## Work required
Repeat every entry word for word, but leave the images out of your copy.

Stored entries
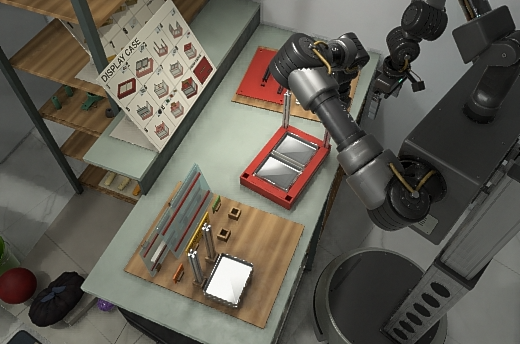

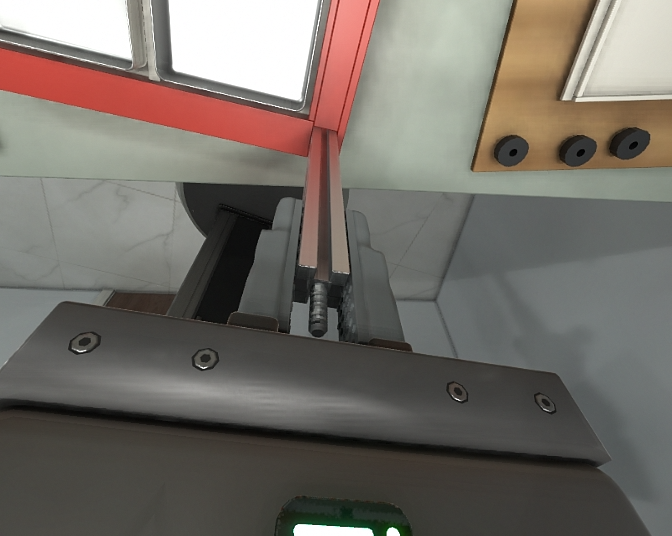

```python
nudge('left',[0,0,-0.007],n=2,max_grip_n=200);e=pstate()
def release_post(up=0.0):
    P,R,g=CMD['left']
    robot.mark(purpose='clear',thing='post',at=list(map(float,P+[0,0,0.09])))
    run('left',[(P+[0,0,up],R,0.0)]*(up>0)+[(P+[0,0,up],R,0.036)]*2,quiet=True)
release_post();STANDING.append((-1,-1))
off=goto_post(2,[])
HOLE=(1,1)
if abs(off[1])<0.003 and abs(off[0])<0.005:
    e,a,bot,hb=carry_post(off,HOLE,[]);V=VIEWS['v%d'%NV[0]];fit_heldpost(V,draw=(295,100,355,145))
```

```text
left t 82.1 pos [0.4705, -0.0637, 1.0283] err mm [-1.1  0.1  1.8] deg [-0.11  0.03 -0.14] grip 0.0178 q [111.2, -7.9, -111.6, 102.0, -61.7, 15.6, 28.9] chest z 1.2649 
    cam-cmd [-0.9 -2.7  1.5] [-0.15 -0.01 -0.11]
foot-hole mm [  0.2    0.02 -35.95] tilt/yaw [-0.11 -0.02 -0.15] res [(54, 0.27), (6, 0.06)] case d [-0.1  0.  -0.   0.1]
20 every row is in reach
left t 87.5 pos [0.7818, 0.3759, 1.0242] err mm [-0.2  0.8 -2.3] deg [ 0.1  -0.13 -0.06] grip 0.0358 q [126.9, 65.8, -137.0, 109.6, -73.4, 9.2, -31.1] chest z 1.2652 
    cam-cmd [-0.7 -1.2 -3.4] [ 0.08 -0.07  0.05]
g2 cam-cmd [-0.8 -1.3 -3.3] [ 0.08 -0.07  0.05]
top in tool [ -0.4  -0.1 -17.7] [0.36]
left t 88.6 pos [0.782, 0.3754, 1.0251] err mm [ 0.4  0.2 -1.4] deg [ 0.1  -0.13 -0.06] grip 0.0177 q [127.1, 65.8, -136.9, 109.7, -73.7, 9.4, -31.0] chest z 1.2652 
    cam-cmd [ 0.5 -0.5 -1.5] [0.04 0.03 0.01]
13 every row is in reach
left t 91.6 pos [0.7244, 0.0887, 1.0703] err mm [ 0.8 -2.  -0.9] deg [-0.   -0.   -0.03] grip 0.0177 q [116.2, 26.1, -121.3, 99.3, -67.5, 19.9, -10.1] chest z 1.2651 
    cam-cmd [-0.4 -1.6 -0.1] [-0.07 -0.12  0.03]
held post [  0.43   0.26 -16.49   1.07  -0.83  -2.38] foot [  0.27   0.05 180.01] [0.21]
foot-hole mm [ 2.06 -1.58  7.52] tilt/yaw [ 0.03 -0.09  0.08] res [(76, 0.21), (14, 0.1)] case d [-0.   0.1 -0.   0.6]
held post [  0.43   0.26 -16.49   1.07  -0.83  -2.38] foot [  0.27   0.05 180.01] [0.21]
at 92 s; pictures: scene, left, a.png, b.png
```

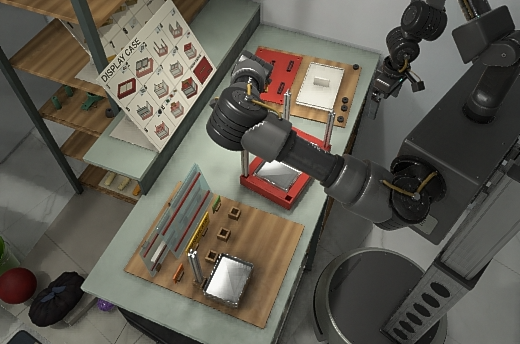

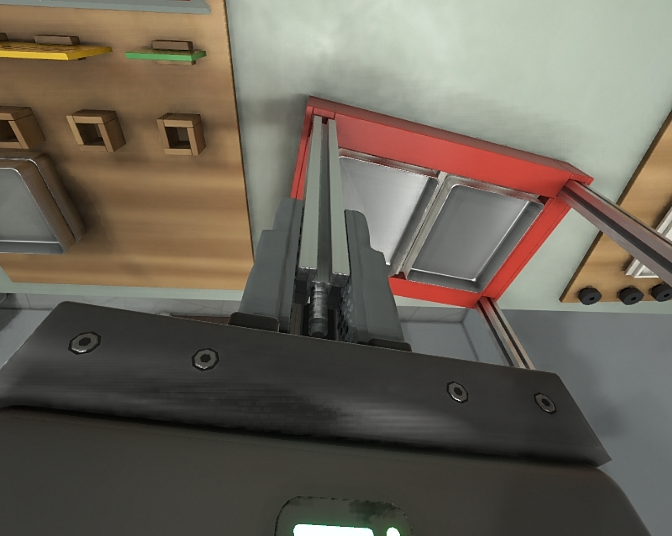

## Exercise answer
```python
nudge('left',[0,0,-0.007],n=2,max_grip_n=200);e=pstate()
def release_post(up=0.0):
    P,R,g=CMD['left']
    robot.mark(purpose='clear',thing='post',at=list(map(float,P+[0,0,0.09])))
    run('left',[(P+[0,0,up],R,0.0)]*(up>0)+[(P+[0,0,up],R,0.036)]*2,quiet=True)
release_post();STANDING.append((-1,-1))
off=goto_post(2,[])
HOLE=(1,1)
if abs(off[1])<0.003 and abs(off[0])<0.005:
    e,a,bot,hb=carry_post(off,HOLE,[]);V=VIEWS['v%d'%NV[0]];fit_heldpost(V,draw=(295,100,355,145))
```

```text
left t 82.1 pos [0.4705, -0.0637, 1.0283] err mm [-1.1  0.1  1.8] deg [-0.11  0.03 -0.14] grip 0.0178 q [111.2, -7.9, -111.6, 102.0, -61.7, 15.6, 28.9] chest z 1.2649 
    cam-cmd [-0.9 -2.7  1.5] [-0.15 -0.01 -0.11]
foot-hole mm [  0.2    0.02 -35.95] tilt/yaw [-0.11 -0.02 -0.15] res [(54, 0.27), (6, 0.06)] case d [-0.1  0.  -0.   0.1]
20 every row is in reach
left t 87.5 pos [0.7818, 0.3759, 1.0242] err mm [-0.2  0.8 -2.3] deg [ 0.1  -0.13 -0.06] grip 0.0358 q [126.9, 65.8, -137.0, 109.6, -73.4, 9.2, -31.1] chest z 1.2652 
    cam-cmd [-0.7 -1.2 -3.4] [ 0.08 -0.07  0.05]
g2 cam-cmd [-0.8 -1.3 -3.3] [ 0.08 -0.07  0.05]
top in tool [ -0.4  -0.1 -17.7] [0.36]
left t 88.6 pos [0.782, 0.3754, 1.0251] err mm [ 0.4  0.2 -1.4] deg [ 0.1  -0.13 -0.06] grip 0.0177 q [127.1, 65.8, -136.9, 109.7, -73.7, 9.4, -31.0] chest z 1.2652 
    cam-cmd [ 0.5 -0.5 -1.5] [0.04 0.03 0.01]
13 every row is in reach
left t 91.6 pos [0.7244, 0.0887, 1.0703] err mm [ 0.8 -2.  -0.9] deg [-0.   -0.   -0.03] grip 0.0177 q [116.2, 26.1, -121.3, 99.3, -67.5, 19.9, -10.1] chest z 1.2651 
    cam-cmd [-0.4 -1.6 -0.1] [-0.07 -0.12  0.03]
held post [  0.43   0.26 -16.49   1.07  -0.83  -2.38] foot [  0.27   0.05 180.01] [0.21]
foot-hole mm [ 2.06 -1.58  7.52] tilt/yaw [ 0.03 -0.09  0.08] res [(76, 0.21), (14, 0.1)] case d [-0.   0.1 -0.   0.6]
held post [  0.43   0.26 -16.49   1.07  -0.83  -2.38] foot [  0.27   0.05 180.01] [0.21]
at 92 s; pictures: scene, left, a.png, b.png
```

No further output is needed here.